Sejak Hadir di Indonesia, Ahmadiyah Sudah Ditolak

Dari tahun ke tahun, kekerasan terhadap jemaah dan aset Ahmadiyah di indonesia cenderung meningkat. Kehadiran SKB Tiga Menteri juga tidak ampuh untuk meredam kekerasan karena lemahnya penegakan hukum.

oleh Liputan6 diperbarui 08 Feb 2011, 13:21 WIB
Liputan6.com, Jakarta: Mirza Ghulam Ahmad lahir di Punjab, India, hampir 200 tahun silam. Belakangan, ajaran yang dibawanya dikenal dengan nama Ahmadiyah. Sebagian pengikutnya menganggap Mirza sebagai mursyid atau guru. Tapi, Sebagian lainnya meyakini Mirza sebagai nabi. Inilah yang memicu amarah umat Islam yang meyakini tak ada lagi nabi sesudah Nabi Muhammad SAW.

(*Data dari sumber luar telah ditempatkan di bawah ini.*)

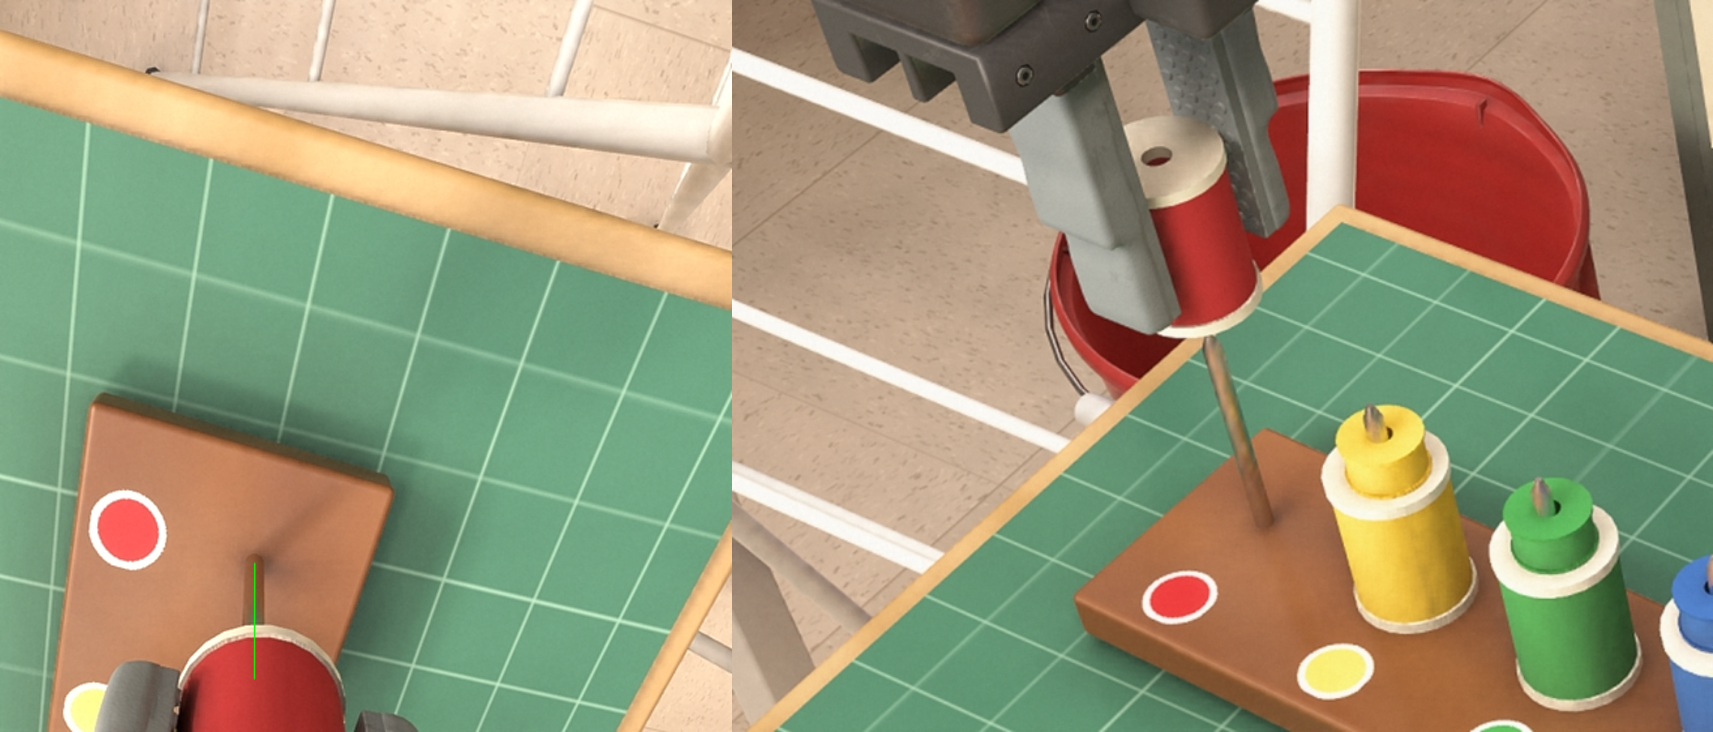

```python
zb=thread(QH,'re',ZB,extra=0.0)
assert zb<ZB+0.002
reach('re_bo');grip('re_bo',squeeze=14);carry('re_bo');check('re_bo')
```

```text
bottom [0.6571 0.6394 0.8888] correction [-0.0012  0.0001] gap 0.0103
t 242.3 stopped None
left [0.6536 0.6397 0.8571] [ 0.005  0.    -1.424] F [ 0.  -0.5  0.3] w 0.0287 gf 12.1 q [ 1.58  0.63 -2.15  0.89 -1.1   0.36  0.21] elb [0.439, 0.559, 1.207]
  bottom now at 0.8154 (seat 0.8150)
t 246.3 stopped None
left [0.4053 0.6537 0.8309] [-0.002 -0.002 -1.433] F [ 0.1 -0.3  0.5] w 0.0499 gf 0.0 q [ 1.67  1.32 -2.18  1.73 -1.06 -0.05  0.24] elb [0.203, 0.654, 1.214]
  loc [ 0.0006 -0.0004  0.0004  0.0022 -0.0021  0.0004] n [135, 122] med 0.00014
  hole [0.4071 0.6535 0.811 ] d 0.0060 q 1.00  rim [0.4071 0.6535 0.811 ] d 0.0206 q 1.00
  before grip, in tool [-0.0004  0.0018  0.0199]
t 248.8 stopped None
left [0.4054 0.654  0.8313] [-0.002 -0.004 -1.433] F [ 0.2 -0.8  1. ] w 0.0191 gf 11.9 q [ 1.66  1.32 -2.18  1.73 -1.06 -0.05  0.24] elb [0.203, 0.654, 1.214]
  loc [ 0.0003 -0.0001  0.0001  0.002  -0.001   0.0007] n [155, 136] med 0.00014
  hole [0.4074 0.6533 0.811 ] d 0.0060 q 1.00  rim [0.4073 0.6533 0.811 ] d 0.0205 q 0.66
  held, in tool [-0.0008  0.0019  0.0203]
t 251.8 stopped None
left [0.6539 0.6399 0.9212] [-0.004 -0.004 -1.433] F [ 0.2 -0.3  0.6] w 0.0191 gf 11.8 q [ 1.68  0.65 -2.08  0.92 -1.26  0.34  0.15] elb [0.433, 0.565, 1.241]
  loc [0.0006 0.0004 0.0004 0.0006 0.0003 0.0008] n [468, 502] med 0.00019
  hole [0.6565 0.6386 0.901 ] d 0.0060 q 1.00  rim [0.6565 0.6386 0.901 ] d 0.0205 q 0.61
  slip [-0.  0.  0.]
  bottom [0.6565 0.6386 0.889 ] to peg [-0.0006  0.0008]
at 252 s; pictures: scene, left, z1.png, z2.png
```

Di Indonesia, ajaran Ahmadiyah hadir sekitar 1920-an. Sejak itu pula penolakan muncul. Namun, tidak dalam bentuk kekerasan terhadap para pengikutnya. Baru sekitar 1980-an mulai muncul penolakan diikuti dengan kekerasan.

Tingkat kekerasan terhadap jemaat serta aset Ahmadiyah makin marak sesudah era reformasi. Puncaknya peristiwa di Cikeusik, Pandeglang, Banten, yang menewaskan tiga orang dan melukai enam lainnya. Aparat keamanan sepertinya tak berdaya menghentikan aksi kekerasan tersebut [baca: Dipastikan Tiga Warga Ahmadiyah Tewas].

Mengantisipasi terulangnya kekerasan, Juni 2008 pemerintah sebenarnya sudah membuat Surat Keputusan Bersama atau SKB Tiga menteri terkait Ahmadiyah. Antara lain memerintahkan penganut Ahmadiyah menghentikan semua kegiatan yang tak sesuai dengan penafsiran agama Islam, seperti pengakuan adanya nabi sesudah Nabi Muhammad SAW. SKB juga memerintahkan warga negara tidak melakukan tindakan yang melanggar hukum terhadap jemaat Ahmadiyah.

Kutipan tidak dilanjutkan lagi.